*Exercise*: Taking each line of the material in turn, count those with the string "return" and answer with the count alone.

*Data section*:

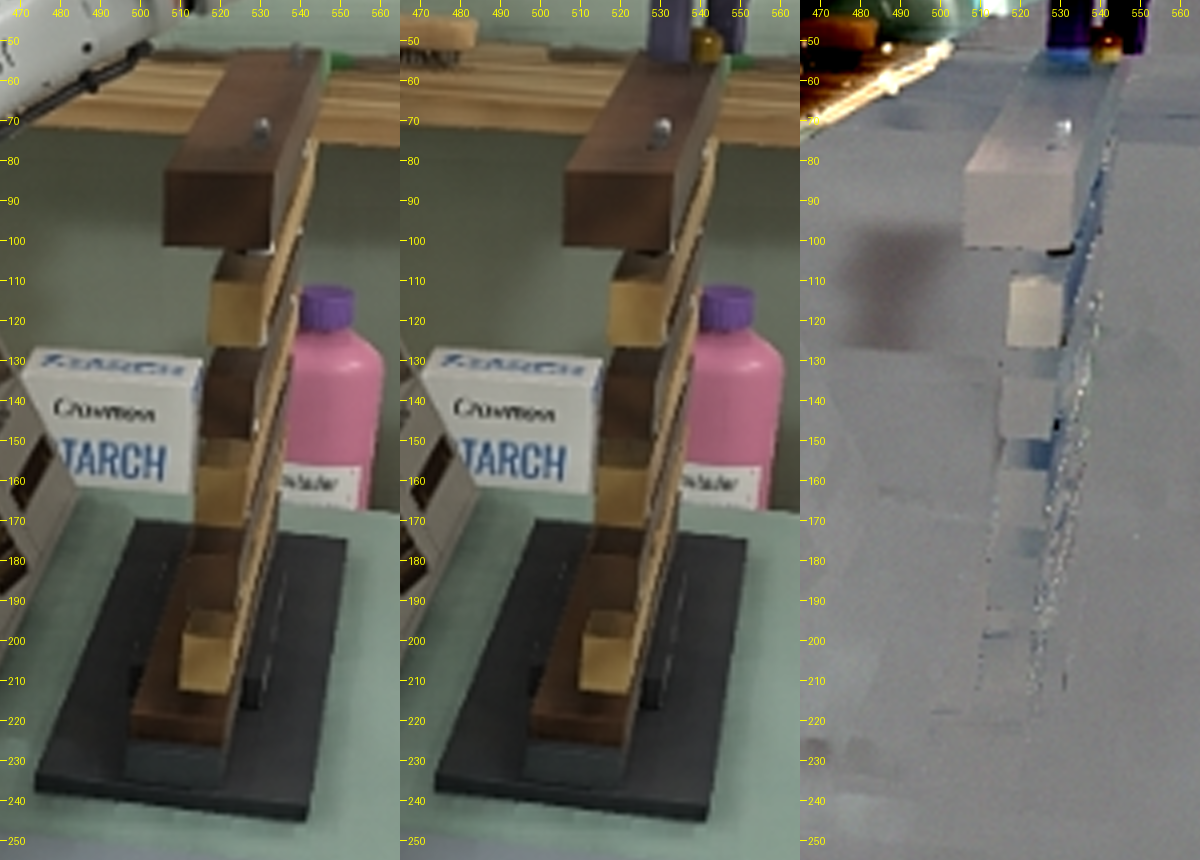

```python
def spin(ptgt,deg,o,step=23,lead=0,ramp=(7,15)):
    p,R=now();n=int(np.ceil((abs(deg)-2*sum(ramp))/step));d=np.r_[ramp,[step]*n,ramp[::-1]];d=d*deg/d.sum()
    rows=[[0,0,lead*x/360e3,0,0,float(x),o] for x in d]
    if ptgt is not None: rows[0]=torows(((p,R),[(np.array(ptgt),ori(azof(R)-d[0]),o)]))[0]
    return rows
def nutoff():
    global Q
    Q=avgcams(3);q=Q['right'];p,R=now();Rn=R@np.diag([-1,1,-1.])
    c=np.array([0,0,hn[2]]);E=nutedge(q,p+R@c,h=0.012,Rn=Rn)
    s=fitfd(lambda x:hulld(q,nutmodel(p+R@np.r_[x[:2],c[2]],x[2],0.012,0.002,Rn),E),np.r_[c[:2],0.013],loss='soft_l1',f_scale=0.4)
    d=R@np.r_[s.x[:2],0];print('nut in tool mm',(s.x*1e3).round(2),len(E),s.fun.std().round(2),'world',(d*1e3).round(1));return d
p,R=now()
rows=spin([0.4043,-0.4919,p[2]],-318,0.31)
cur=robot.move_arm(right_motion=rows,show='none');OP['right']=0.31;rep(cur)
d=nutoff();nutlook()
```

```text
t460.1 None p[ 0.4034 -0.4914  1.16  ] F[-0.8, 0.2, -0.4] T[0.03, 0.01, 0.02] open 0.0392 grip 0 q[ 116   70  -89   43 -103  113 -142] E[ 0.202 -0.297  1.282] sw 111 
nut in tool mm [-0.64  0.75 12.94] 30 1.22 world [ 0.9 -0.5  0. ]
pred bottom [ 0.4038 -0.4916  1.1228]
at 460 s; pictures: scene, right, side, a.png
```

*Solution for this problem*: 2